Beyond the world class blues talent, festival attendees can enjoy the unique surroundings. Built in 1933, the ballroom was listed on the National Register of Historic Places in 1997.

“It’s a one-of-a-kind building, architecturally speaking,” Myren said. “It’s just an architectural marvel.”

As the Silver Dome’s website states, the structure utilizes a Lamella truss design, referring mainly to the honeycomb pattern of bolted ceiling beams.

“It’s one of the only ones left and the only one ever built with rounded band shell style ends on it,” Myren said. “All the others were built like barns, squared off at each end.”

The ballroom was built by the Keller Brothers — Albert Paul, Henry and Walter -- with assistance from Cornel Moen and other area laborers, the website says. Not coincidentally, Myren noted, the Kellers were musicians themselves.

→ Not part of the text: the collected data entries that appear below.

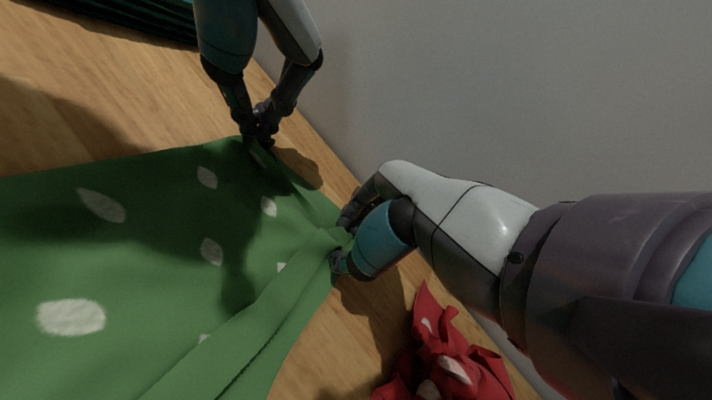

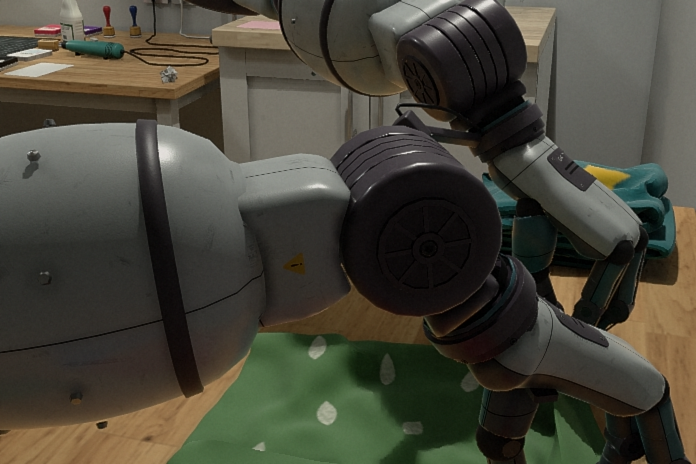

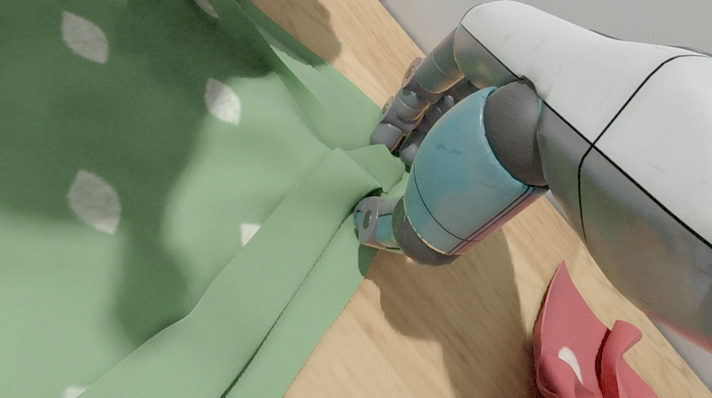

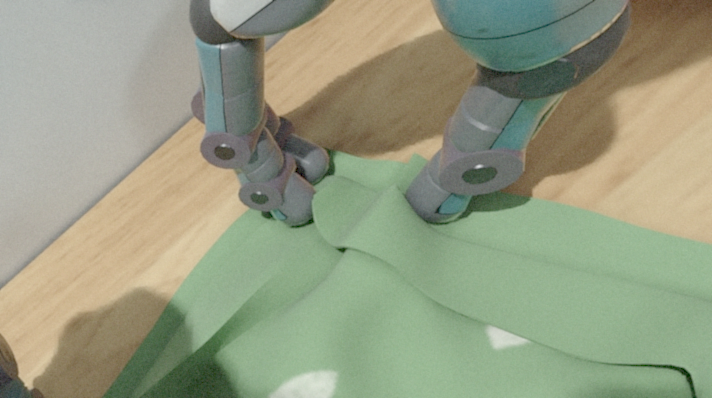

“They had a family orchestra they played in so they thought it should have these band shell style ends for acoustic purposes and stuff,” he said. “And so the acoustics are amazing in the place.”

Place in history 

Good thing, considering the luminaries who have entertained crowds there.

As Myren pointed out, before the interstate highway system was built, U.S. 10 served as the main road between Chicago and the Twin Cities.

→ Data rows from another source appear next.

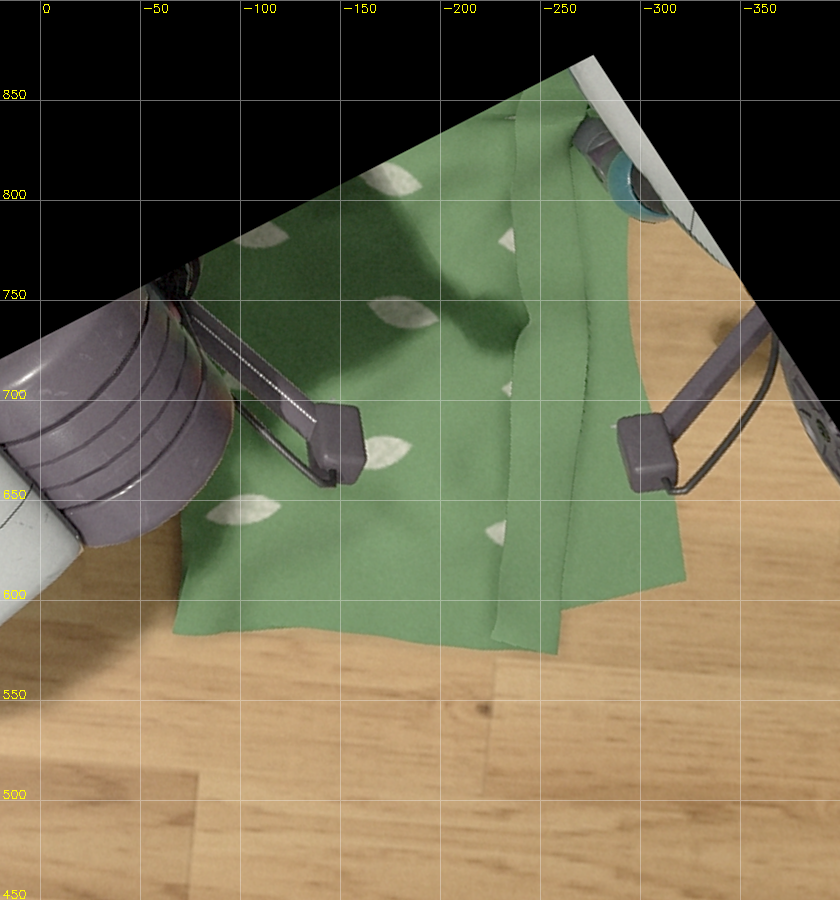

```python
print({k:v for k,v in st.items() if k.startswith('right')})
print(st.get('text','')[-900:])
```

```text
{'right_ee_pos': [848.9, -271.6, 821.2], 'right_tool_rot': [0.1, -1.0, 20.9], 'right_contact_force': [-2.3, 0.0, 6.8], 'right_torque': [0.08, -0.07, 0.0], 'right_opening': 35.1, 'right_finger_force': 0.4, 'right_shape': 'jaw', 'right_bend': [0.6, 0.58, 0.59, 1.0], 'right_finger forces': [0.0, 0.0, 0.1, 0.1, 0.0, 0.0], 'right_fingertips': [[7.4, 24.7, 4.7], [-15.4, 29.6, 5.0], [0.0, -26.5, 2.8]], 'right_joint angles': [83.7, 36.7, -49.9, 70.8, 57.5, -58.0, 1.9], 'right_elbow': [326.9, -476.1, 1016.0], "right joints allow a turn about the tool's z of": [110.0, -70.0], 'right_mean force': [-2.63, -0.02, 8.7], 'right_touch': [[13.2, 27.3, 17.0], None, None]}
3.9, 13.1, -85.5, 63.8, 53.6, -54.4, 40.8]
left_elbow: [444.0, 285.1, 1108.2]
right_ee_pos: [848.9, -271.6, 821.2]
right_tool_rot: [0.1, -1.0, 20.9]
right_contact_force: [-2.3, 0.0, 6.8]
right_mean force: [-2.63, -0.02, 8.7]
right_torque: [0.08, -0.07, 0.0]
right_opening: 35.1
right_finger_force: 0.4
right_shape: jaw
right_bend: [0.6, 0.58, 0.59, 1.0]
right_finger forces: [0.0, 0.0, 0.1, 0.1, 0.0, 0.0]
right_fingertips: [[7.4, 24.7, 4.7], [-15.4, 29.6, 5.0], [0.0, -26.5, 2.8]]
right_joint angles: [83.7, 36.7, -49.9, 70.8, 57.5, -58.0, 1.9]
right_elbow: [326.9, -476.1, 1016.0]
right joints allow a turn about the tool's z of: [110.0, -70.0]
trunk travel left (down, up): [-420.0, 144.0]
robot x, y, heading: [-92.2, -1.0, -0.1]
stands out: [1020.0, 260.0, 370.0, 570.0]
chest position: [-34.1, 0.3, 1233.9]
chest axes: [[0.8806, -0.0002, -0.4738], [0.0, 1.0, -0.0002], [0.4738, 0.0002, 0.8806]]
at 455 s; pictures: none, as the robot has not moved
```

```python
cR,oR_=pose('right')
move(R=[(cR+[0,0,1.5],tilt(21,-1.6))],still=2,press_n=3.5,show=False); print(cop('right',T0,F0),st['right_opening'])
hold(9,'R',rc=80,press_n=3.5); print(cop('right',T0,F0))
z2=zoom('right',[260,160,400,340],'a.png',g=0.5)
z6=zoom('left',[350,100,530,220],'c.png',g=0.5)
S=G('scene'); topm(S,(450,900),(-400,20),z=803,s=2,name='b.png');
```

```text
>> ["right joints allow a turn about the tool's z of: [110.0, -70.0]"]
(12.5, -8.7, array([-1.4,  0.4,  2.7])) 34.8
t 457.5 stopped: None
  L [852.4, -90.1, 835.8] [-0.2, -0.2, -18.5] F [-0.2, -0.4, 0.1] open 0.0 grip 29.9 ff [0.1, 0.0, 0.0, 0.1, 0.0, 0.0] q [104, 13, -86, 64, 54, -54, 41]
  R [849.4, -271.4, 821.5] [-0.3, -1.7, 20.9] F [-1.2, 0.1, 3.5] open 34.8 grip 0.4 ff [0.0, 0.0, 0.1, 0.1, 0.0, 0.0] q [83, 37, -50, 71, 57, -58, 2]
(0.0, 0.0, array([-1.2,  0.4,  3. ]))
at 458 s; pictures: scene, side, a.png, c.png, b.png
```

“That’s how Count Basie ends up playing there,” he said. “That’s how Johnny Cash and George Jones end up playing there.” In fact, Myren added, Cash and Jones played there on the same night — and he has an old display ad for the show to prove it.

The who’s who icons performing on their way through included: the Duke Ellington and Glenn Miller orchestras, Frankie Yankovich, Johnny Paycheck, Bellamy Brothers, John Anderson, Bob Wills & the Texas Playboys, Buffalo Springfield (with Neil Young and Stephen Stills), Cheap Trick, Herman’s Hermits, Styx and Bobbie Vee.

Since Myren bought the establishment in 2000 (the Silver Dome caught his eye while driving to Packers games from the Twin Cities), he has brought in acclaimed musicians such as Wayne Hancock, Spider John Koerner & Tony Glover, Grant Hart (of Husker Du) and, earlier this year, Reckless Kelly.

That would explain why the venue draws people from a wide radius, including Eau Claire, Stevens Point, Marshfield, Wisconsin Rapids, Wausau, and the smaller communities surrounding those cities. Still, Myren would be happy to welcome more fans on a given night, considering that, for instance, Eau Claire is only about 45 minutes away “at most,” he said.

Since buying the ballroom, Myren said, he has been gradually fixing it up, “and it’s looking pretty nice now,” he said. “I need to get some paint on the exterior and repair a few windows, but otherwise it’s in pretty nice shape.”

In conversation it’s evident that Myren’s commitment to the Silver Dome Ballroom stems from his love for music, as he speaks with knowledge and alacrity about players such as, well, Lil’ Ed and The Blues Imperials and Studebaker John and The Hawks, and the stage itself.

“I love that place,” he said. “I don’t even really feel like the owner. I feel like the caretaker of this amazing community asset.”